Friday, April 11, 2014
Wineaux of the Goddess - April Meeting - Austria!
In researching Austrian wines, I was fascinated to discover the astonishing history of wine in that region. There is archaeological evidence of wine being made in Austria for over 4000 years. The Romans encouraged viticulture, the Danube became one of the greatest wine trade routes, and things were pretty good for a long time. Then during the 19th century, crop diseases such as powdery mildew and downy mildew and, of course, the deadly phylloxera took their toll on Austrian vineyards. Although the wine producers were hard-pressed to reinvigorate the wine trade, the viticultural disruption allowed lower quality grapes to be replaced with better varieties, particularly Grüner Veltliner. After World War I, Austria was the third biggest wine producer in the world,much being exported in bulk for blending with wine from Germany and other countries.
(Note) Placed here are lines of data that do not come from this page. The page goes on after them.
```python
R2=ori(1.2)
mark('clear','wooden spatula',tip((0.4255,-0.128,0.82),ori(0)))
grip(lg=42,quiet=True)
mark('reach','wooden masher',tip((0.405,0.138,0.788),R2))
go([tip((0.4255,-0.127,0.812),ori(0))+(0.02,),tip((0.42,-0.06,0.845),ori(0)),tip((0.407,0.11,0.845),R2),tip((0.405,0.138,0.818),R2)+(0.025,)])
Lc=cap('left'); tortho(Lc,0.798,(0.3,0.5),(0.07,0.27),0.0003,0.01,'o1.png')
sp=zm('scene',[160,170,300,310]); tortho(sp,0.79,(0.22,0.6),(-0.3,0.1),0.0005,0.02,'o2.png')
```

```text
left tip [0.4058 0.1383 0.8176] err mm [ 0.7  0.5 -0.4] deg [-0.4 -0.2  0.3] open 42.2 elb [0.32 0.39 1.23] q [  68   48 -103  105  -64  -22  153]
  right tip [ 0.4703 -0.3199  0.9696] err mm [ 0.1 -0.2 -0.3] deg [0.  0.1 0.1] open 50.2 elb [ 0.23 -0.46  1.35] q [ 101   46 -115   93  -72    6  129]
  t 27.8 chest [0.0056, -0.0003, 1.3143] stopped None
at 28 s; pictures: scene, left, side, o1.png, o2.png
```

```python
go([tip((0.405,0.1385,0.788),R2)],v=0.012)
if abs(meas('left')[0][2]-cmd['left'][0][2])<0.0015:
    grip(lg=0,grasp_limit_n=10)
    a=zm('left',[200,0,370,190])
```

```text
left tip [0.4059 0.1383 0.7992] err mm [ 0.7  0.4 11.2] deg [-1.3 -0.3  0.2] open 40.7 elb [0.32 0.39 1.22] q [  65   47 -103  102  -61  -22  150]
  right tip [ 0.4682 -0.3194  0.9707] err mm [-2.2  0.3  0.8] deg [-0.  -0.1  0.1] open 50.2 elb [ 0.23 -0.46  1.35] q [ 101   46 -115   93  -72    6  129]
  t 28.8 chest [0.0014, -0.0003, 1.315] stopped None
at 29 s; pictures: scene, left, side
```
During the 20th century Austrian wine became a high-volume bulk wine business. The early 1980s saw large yields of wines that were light and acidic, and not very good. Wine brokers discovered that these wines could be made sale-able by the addition of a small amount of diethylene glycol, more commonly found in antifreeze, which imparted sweetness and body to the wine. The adulteration was difficult to detect chemically — the 'antifreeze scandal' broke when a broker claimed the cost of the chemical on his tax return. Although the amounts of glycol were minimal, and only a few middlemen were involved, exports collapsed and some countries banned Austrian wine entirely. The antifreeze jokes persist, but the scandal actually saved the industry in Austria. Strict new regulations restricted yields, producers moved towards more red wine and a dry style of white wine, and the middlemen went away, forcing producers to sell direct and encouraging the expression of local terroir. There was a massive change in the culture of wine production in Austria towards an emphasis on quality, as opposed to the low standards that permitted the scandal to happen in the first place.
The Austrian Wine Marketing Board was created in 1986 as a response to the scandal, and Austria's membership of the European Union prompted further revisions of her wine laws, notably the DAC system of geographical appellations launched in 2002. Today Austria is around 18th in the list of wine producing countries, and the wines are now world-class in quality.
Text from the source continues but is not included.